« Chinese Deals » transforme l’ordinaire du Queens en cinéma sonore : Crock Taylor et Marc Andre y rappellent que le hip-hop reste avant tout un art de regard — observer la ville, puis la traduire en rythme et en lucidité.
Une ville ne se raconte jamais frontalement. Elle apparaît par fragments : l’odeur d’un restaurant ouvert tard, le bruit d’un métro qui passe sous les pieds, un dialogue volé au coin d’une rue. « Chinese Deals » fonctionne exactement de cette manière. Le morceau ne s’impose pas comme un manifeste sonore, il se déploie plutôt comme une scène nocturne que l’on surprend par hasard.
L’écoute donne d’abord l’impression d’entrer dans une pièce déjà habitée.
La production repose sur un minimalisme presque cinématographique. Une boucle légèrement poussiéreuse tourne comme un vieux sample récupéré sur un disque oublié. Le grain lo-fi apporte cette texture imparfaite qui rappelle immédiatement certaines traditions du rap new-yorkais : ces beats qui semblent provenir d’un autre temps, mais qui continuent de respirer.
La basse reste discrète mais constante, comme une pulsation cardiaque sous la surface.
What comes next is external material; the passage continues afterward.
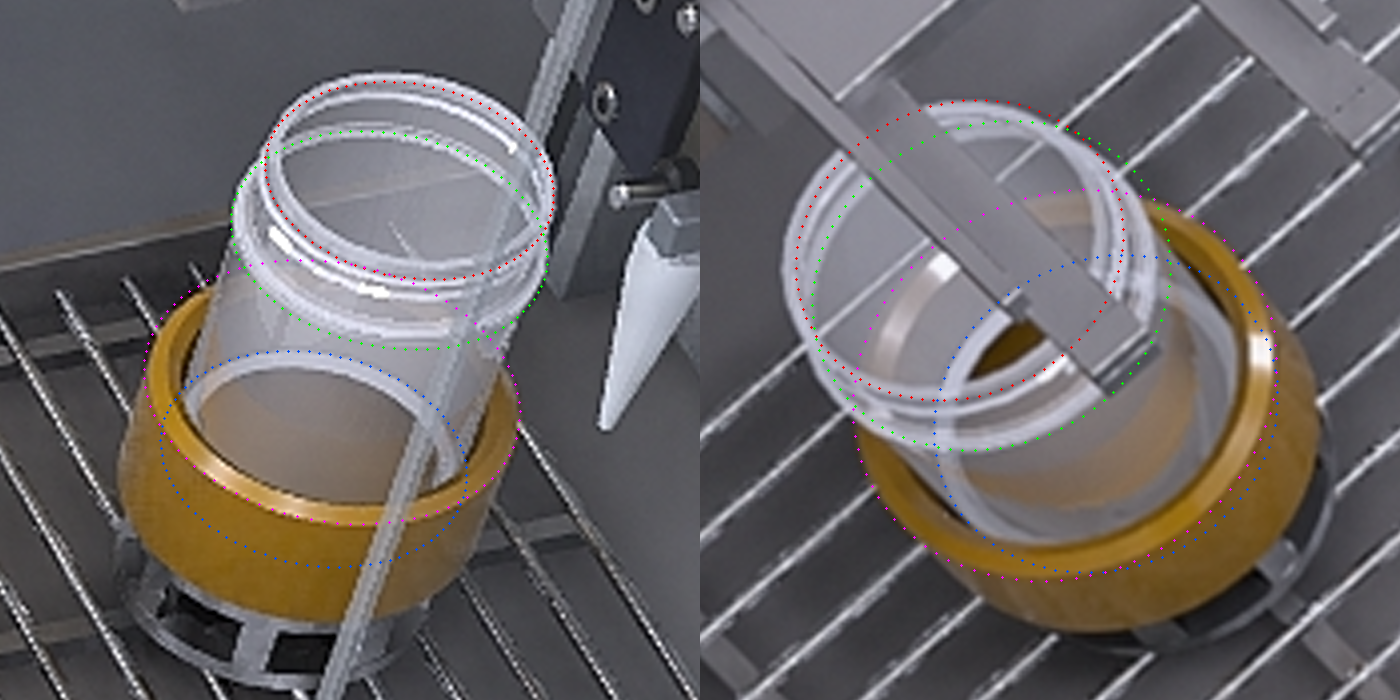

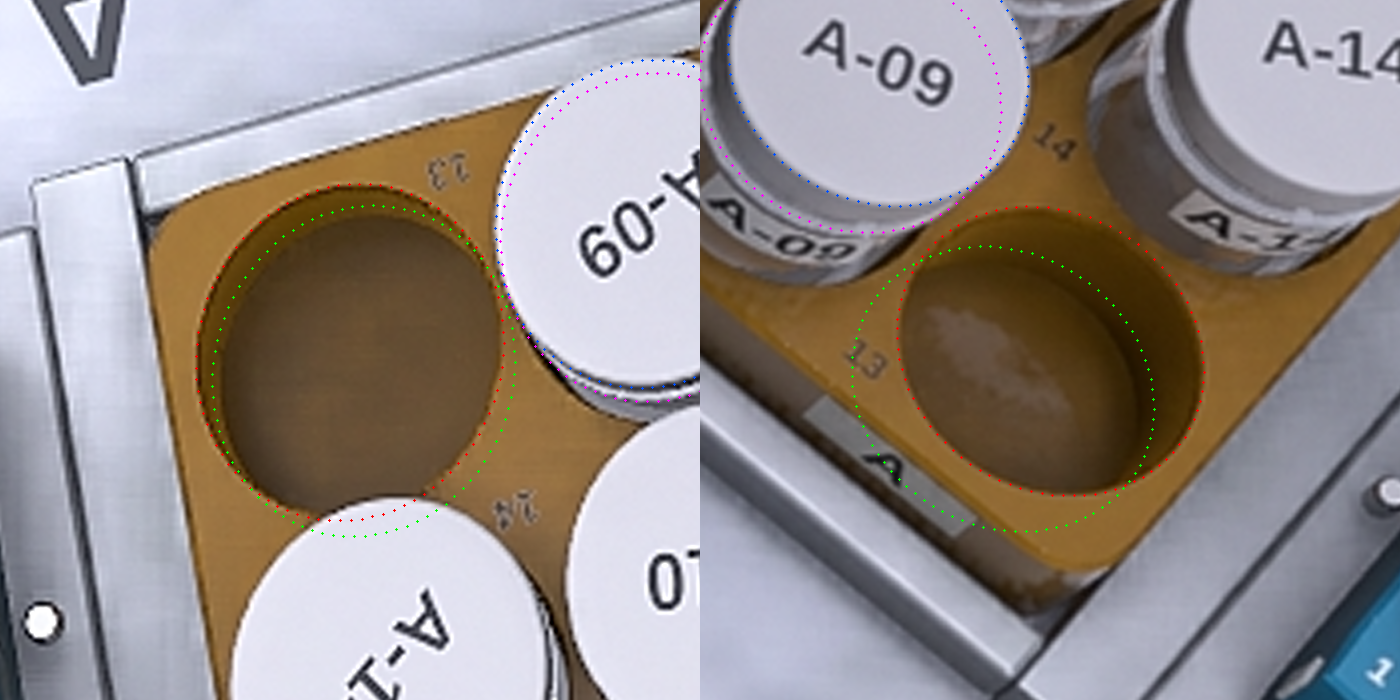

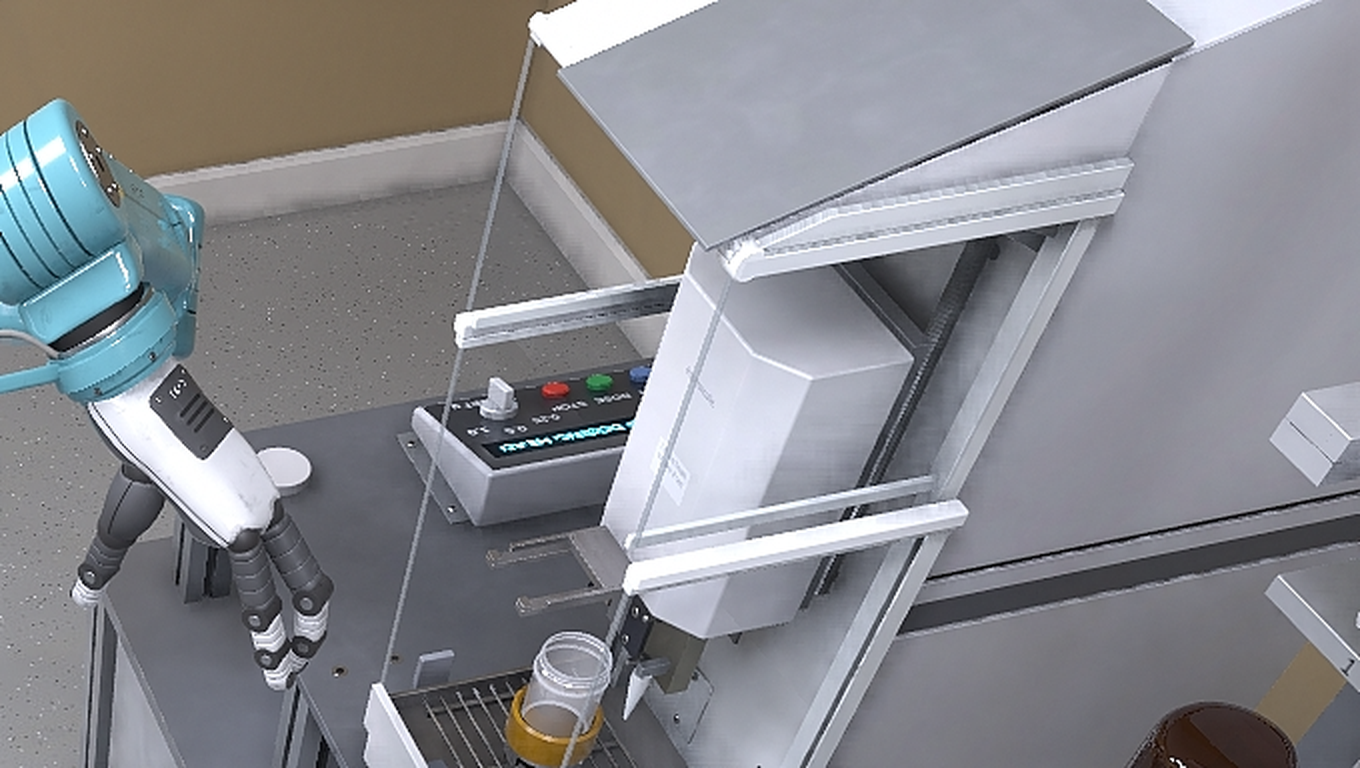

Les drums frappent avec retenue. Rien n’est surchargé. L’espace sonore laisse volontairement de la place aux voix.
Et c’est là que la personnalité du morceau se révèle vraiment.
Crock Taylor rappe avec une sobriété presque littéraire. Son flow n’est jamais pressé. Il avance comme quelqu’un qui marche dans son quartier en prenant le temps de regarder autour de lui. Chaque ligne semble être le résultat d’une observation patiente plutôt qu’une démonstration technique.
Cette approche donne au morceau une dimension presque documentaire.
On ressent derrière sa manière de poser les mots une filiation claire avec l’école new-yorkaise classique. Le Queens n’est pas seulement un décor : c’est une présence. Une mémoire sonore qui traverse le morceau sans avoir besoin d’être explicitée.
Marc Andre arrive comme une variation dans cette narration. Son intervention crée une nouvelle énergie, légèrement différente, mais toujours en harmonie avec l’atmosphère générale. Le duo fonctionne sans compétition apparente. Les voix se relaient comme deux regards différents posés sur le même paysage urbain.
Le titre lui-même, « Chinese Deals », agit presque comme une vignette cinématographique. On imagine une rue animée, un restaurant éclairé au néon, une conversation tardive autour d’un comptoir. Ces détails minuscules deviennent la matière première du morceau.
Ce qui rend la proposition particulièrement intéressante, c’est cette capacité à refuser le spectaculaire. Là où une grande partie du rap contemporain cherche à produire de l’impact immédiat, Crock Taylor et Marc Andre privilégient l’atmosphère.
Le morceau s’installe lentement.
Il prend son temps.
Et au fil des minutes, une évidence apparaît : ce type de rap repose moins sur la puissance que sur la présence. Une manière de capter l’âme d’un endroit précis, puis de la transformer en musique.
« Chinese Deals » ne cherche pas à être une déclaration flamboyante.
C’est plutôt une scène de vie.
Un instant urbain capturé sur bande.
Et dans ce genre de rap discret mais profondément ancré dans son territoire, le hip-hop retrouve parfois son geste le plus essentiel : raconter la ville telle qu’elle est vraiment.